L'épidémie d'Ebola dans l'est de la RDC continue de s'aggraver, s'étant propagée à six provinces, avec plus de 6 600 cas confirmés cumulés et un bilan des décès approchant les 3 200. Selon Africanews et l'Associated Press, l'Organisation mondiale de la santé a déclaré que cette épidémie pourrait dépasser le bilan de plus de 11 000 morts enregistré lors de l'épidémie qui a frappé l'Afrique de l'Ouest entre 2014 et 2016, devenant ainsi la plus meurtrière de l'histoire.

L'épidémie se propage dans des conditions extrêmement difficiles. Citant des sources sanitaires, Africanews rapporte que la violence des groupes rebelles, les déplacements massifs de population et la mobilité fréquente des personnes accélèrent la transmission du virus, tandis que la faiblesse des systèmes de santé et de surveillance, le traçage des contacts et les capacités insuffisantes de dépistage en laboratoire entravent davantage les efforts de lutte. Les autorités sanitaires estiment que l'ampleur réelle de l'épidémie pourrait être trois fois supérieure aux chiffres officiels.

Plus inquiétant encore, aucun vaccin ni traitement approuvé n'existe pour la souche Bundibugyo du virus Ebola actuellement en circulation. Les autorités ont commencé à vacciner le personnel soignant de première ligne avec le vaccin Ervebo, mais l'OMS indique qu'il n'est pas encore établi si ce vaccin offre une protection contre la souche actuelle.
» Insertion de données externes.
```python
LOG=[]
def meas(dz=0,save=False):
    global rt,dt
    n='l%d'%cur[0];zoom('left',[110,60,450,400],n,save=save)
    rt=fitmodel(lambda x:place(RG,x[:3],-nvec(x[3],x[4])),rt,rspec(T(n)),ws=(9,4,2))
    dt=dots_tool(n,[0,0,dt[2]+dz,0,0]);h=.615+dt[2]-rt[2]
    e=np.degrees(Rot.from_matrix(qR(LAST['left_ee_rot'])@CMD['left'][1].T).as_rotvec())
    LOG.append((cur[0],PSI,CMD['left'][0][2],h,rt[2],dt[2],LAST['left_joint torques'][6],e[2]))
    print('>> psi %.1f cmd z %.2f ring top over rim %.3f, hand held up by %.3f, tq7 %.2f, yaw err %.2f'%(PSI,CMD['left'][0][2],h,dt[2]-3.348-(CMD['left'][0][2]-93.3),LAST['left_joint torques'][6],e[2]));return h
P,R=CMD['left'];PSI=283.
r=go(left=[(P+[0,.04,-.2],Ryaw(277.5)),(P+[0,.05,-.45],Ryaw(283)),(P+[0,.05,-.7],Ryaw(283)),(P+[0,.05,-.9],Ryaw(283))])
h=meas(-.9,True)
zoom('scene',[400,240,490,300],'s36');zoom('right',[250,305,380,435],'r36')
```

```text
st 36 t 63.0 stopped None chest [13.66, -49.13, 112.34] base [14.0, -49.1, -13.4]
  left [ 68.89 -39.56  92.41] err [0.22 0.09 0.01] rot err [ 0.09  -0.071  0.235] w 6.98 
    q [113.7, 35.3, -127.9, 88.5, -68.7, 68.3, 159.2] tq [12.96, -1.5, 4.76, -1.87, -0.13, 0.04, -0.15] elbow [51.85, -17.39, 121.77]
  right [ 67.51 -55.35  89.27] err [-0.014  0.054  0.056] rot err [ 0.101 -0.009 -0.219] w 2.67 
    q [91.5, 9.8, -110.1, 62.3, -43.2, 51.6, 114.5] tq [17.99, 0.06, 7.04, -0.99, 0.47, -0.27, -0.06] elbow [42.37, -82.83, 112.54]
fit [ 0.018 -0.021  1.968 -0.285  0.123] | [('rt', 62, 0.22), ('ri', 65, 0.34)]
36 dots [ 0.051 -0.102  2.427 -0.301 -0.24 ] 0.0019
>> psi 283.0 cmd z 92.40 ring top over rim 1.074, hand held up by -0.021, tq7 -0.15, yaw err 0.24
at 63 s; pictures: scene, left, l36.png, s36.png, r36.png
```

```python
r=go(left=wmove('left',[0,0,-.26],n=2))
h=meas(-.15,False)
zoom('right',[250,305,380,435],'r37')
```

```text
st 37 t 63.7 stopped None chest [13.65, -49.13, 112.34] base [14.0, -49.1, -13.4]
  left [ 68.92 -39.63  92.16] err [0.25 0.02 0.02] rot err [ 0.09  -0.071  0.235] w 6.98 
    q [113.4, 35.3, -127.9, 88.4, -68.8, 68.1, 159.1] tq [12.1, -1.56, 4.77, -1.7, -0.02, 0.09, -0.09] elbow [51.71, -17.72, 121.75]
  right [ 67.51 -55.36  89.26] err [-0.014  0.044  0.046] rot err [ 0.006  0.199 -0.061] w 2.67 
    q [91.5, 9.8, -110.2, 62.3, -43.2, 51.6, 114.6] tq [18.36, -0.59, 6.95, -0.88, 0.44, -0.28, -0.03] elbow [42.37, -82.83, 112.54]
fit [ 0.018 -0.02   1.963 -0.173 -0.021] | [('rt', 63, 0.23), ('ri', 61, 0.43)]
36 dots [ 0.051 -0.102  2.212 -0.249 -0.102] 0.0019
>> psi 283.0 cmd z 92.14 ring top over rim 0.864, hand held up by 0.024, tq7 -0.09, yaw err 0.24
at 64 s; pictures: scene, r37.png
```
En l'absence de vaccin ciblé, l'endiguement de l'épidémie repose presque entièrement sur des mesures de santé publique de base — isolement, traçage des contacts et contrôle des infections — précisément celles qui font le plus défaut dans un est du pays en proie aux conflits et à l'effondrement des infrastructures.

Au cœur de l'épidémie, dans la ville de Beni, une association de survivants d'Ebola s'est rendue dans les écoles à l'occasion de la rentrée pour transmettre en personne aux élèves leur expérience de prévention. Gisèle Nziavake, survivante, a déclaré qu'elle se déplaçait afin de « partager notre expérience et transmettre ces enseignements ».

Pourtant, ces écoles ne disposent elles-mêmes quasiment pas des conditions minimales de prévention. Rebecca Kahindo Kaputu, enseignante à l'école primaire Mapambazuko, a déclaré : « Premièrement, même si nous avons des robinets, il arrive qu'ils ne coulent pas pendant deux ou trois jours, voire quatre jours. Deuxièmement, nous n'avons même pas de thermomètre. » Sans approvisionnement en eau stable ni outils de dépistage de base, faire respecter l'hygiène des mains par les élèves et leur apprendre à reconnaître les premiers symptômes relève presque de la mission impossible.